Argentina was in a race against time on Wednesday to cut a deal by the end of the day with holdout investors suing it and avert a default, as a surge in the country's bond prices fed optimism that an agreement was possible.

The South American country's economy minister, Axel Kicillof, was expected to speak at the Argentine consulate office in New York after several hours of talks, according to a spokeswoman.

The holdout hedge funds want full repayment on bonds they bought on the cheap after the country last defaulted in 2002, a demand Argentina has so far rejected. Their attorneys, along with an Argentine delegation, met at the offices of court-appointed mediator Daniel Pollack in New York, with just hours to go until the deadline for an interest payment.

Argentina's bonds surged 14 per cent to levels not seen in 3-1/2 years, its stock market hit a record, and the peso rallied, signals to some investors that a deal was attainable before another damaging default.

"It's trading like there's a deal," said a fund manager who holds Argentina's restructured debt and requested anonymity. "I don't have information, but someone knows there's a deal."

In the evening, Standard & Poor's downgraded the country's rating to default, but the bonds did not react.

Latin America's No. 3 economy has for years fought NML Capital, a unit of Elliott Management Corp, and Aurelius Capital Management, the leading U.S. hedge funds that rejected large writedowns. After exhausting legal avenues, it faces its second default in 12 years if it cannot reach a last-minute deal.

The Buenos Aires government has pushed hard for a stay of the U.S. court ruling that set Wednesday's deadline.

Standard & Poor's downgrades Argentina's credit rating

The country has until midnight ET Wednesday to break the deadlock. If it fails, U.S. District Judge Thomas Griesa in New York will prevent Argentina from making the July 30 deadline — representing the end of a 30-day grace period — for a coupon payment on exchanged bonds.

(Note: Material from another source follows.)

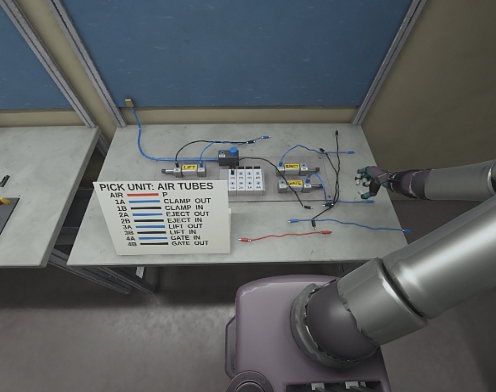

As talks continued, U.S. ratings agency Standard & Poor's downgraded the country's long- and short-term foreign currency credit rating to "selective default," from triple-C-minus and C, respectively. S&P cited Argentina's failure to make a June 30 coupon payment on its discount bonds due in 2033, which it does not rate. The default rating will remain until Argentina makes a payment, the agency said.

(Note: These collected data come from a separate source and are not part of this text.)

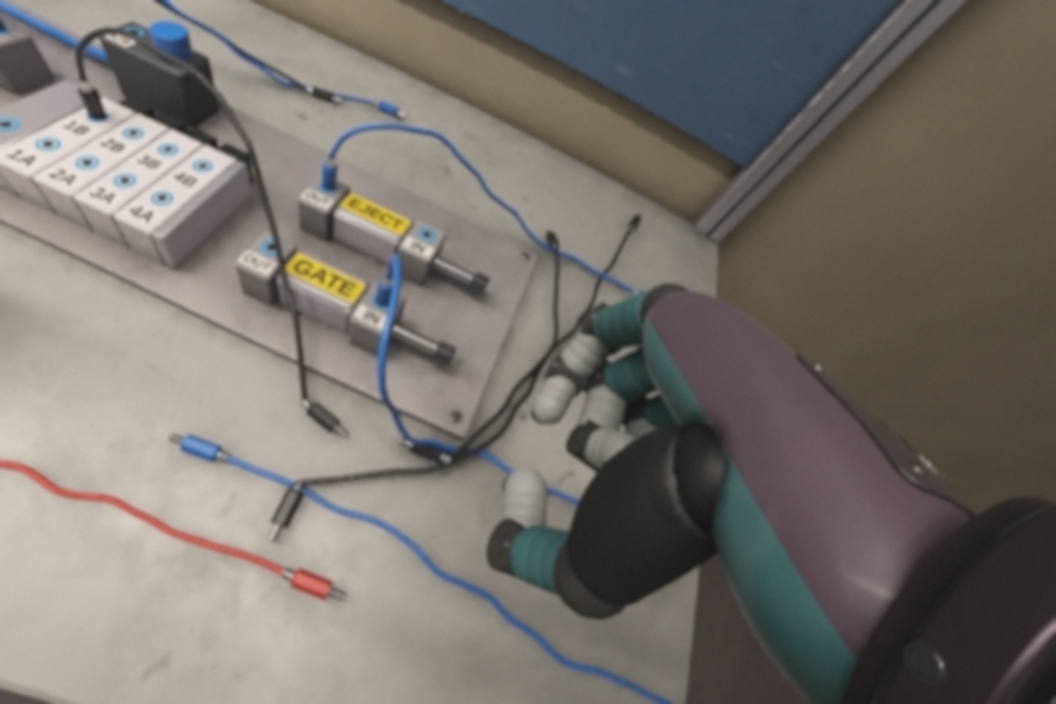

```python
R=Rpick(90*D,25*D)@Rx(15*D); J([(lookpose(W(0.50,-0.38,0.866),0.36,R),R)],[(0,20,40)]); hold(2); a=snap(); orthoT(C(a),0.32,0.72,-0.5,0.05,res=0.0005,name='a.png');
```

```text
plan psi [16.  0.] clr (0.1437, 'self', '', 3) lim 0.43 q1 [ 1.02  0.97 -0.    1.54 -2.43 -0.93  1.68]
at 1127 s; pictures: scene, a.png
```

"The making of the payment is not an automatic process — it takes time for that to happen," said Roberto Sifon-Arevalo, managing director at S&P.

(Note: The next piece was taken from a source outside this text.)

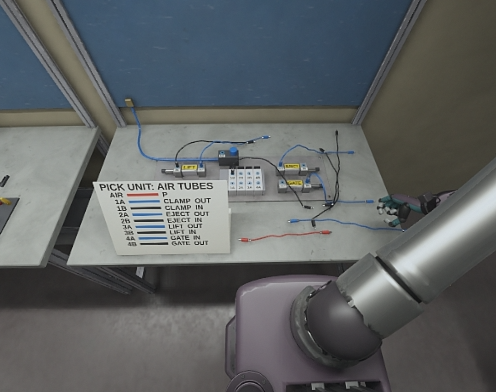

A consortium of Argentine banks was set to offer to buy out the holdout investors' debt, in an 11th-hour deal aimed at averting a default, a senior banking executive familiar with the offer told Reuters on Wednesday.

The executive said there had not yet been any discussions with the U.S. hedge funds leading the litigation and that the offer would require them to take a haircut, or reduced payment for the bonds.

"The idea is to sit down with the funds and buy all their debt. We have to negotiate the final amount, the terms and how payment will be made," the executive told Reuters.

NML Capital said it had no comment on the banks' proposal.

Argentine president calls hedge funds ‘vultures’

Tough-talking President Cristina Fernandez has called the funds "vultures." Her refusal to flinch in public from her stance that they accept a writedown has split opinion among Argentines at home and abroad.

"We are divided as a family. I think the government needs to settle, and my husband thinks the government is doing the right thing," an Argentine mother of four, who gave her name as Adriana, said while on vacation in New York.

Francisco Sobrero, 69, a tourist visiting New York from Argentina, held up signs outside Pollack's offices in Spanish that translated to "vultures out of Argentina," and "do not take our pound of flesh."

"I want to show my support to the Argentine government" he said.

Argentine economy chief Kicillof's unexpected arrival in New York raised hopes that there was still time to stave off a default that would bring more pain to an economy already in recession, though not the economic collapse seen in 2002 when Argentina defaulted on $100 billion in debt.

During that default, dozens were killed in street protests and the authorities froze savers' accounts to halt a run on the banks.